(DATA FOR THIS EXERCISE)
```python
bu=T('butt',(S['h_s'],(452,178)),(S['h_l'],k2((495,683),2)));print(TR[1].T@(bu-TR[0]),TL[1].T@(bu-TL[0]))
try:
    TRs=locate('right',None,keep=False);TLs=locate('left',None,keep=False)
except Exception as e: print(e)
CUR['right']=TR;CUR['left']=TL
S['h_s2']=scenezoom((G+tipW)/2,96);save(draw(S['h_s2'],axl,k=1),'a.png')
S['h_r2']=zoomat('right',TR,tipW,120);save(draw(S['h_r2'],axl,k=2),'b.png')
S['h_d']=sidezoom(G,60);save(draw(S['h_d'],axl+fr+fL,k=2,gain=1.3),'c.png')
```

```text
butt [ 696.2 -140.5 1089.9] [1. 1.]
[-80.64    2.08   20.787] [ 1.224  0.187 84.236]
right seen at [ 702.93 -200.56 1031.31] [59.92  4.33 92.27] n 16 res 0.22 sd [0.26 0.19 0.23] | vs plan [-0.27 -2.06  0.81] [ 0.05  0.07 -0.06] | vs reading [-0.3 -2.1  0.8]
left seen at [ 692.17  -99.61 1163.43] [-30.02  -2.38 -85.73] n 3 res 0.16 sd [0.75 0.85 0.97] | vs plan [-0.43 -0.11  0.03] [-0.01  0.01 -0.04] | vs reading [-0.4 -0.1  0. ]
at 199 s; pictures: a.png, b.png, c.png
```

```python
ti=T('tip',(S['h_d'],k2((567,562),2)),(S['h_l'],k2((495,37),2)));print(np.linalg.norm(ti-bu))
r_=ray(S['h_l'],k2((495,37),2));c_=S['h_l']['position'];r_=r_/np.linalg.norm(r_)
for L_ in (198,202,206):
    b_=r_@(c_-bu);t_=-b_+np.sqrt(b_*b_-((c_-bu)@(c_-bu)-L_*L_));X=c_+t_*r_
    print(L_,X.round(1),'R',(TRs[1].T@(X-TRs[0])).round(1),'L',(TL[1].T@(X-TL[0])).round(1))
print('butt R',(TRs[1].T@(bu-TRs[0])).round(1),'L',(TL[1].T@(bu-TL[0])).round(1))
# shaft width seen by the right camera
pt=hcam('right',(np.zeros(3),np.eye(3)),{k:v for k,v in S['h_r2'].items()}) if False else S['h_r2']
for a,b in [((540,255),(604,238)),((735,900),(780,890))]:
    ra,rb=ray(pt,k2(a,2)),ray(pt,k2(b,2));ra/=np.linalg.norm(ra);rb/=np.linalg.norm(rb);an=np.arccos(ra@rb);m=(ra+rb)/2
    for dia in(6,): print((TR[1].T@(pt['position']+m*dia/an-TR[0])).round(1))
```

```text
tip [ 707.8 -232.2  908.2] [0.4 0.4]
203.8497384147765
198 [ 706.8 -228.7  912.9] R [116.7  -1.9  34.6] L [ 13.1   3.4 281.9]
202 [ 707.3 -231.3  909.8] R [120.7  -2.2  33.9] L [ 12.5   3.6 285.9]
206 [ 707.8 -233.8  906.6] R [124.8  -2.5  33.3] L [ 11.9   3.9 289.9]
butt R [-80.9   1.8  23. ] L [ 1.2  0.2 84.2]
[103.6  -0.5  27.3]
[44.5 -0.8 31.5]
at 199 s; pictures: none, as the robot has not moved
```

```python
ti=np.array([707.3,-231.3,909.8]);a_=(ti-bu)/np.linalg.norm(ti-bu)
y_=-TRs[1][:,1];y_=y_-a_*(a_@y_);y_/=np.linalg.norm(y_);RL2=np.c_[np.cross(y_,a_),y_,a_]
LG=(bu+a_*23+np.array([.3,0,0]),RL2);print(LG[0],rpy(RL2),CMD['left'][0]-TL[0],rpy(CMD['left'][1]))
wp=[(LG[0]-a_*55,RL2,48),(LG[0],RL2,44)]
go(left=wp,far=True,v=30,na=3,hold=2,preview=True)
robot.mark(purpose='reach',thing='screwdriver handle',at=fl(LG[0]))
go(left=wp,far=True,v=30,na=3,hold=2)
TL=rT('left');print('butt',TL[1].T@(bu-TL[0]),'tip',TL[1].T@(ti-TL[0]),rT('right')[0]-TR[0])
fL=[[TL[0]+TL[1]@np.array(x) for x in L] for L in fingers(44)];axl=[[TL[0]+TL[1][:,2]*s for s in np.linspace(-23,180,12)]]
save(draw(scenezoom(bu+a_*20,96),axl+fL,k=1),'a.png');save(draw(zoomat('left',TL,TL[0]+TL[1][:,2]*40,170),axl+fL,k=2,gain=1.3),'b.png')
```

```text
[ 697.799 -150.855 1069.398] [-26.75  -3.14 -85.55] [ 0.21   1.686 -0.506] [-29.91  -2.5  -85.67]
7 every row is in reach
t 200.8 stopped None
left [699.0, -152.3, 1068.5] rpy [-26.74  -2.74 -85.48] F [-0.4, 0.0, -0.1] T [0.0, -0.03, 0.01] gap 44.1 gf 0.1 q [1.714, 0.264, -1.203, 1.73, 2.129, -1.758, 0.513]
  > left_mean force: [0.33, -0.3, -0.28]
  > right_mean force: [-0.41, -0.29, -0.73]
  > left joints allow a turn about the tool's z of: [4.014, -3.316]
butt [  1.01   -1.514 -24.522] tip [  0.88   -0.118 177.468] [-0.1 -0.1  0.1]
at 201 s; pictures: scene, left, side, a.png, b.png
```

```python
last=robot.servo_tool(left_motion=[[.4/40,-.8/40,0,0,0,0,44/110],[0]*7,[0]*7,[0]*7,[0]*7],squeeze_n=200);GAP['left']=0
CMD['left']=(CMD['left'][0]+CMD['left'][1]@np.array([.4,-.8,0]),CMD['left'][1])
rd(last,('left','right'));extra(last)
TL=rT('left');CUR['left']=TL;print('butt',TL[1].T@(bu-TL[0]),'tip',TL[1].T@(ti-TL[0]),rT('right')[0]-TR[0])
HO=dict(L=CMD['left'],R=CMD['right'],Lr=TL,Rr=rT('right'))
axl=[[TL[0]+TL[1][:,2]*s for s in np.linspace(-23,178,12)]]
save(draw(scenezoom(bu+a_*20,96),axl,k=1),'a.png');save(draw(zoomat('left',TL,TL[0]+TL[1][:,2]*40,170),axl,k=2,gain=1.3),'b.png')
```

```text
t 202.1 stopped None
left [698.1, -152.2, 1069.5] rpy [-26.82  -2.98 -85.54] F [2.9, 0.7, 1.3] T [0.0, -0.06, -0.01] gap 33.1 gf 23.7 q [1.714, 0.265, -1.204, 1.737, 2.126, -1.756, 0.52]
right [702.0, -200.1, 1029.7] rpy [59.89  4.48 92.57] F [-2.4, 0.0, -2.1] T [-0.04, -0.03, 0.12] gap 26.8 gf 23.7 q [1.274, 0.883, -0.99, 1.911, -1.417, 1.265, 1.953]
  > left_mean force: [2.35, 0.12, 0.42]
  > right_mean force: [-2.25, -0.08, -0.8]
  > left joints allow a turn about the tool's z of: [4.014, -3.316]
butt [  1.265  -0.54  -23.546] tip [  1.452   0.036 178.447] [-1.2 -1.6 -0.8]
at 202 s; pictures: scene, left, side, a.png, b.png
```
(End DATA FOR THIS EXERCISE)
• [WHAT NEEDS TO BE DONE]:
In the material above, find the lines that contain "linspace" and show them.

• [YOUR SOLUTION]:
fL=[[TL[0]+TL[1]@np.array(x) for x in L] for L in fingers(44)];axl=[[TL[0]+TL[1][:,2]*s for s in np.linspace(-23,180,12)]]
axl=[[TL[0]+TL[1][:,2]*s for s in np.linspace(-23,178,12)]]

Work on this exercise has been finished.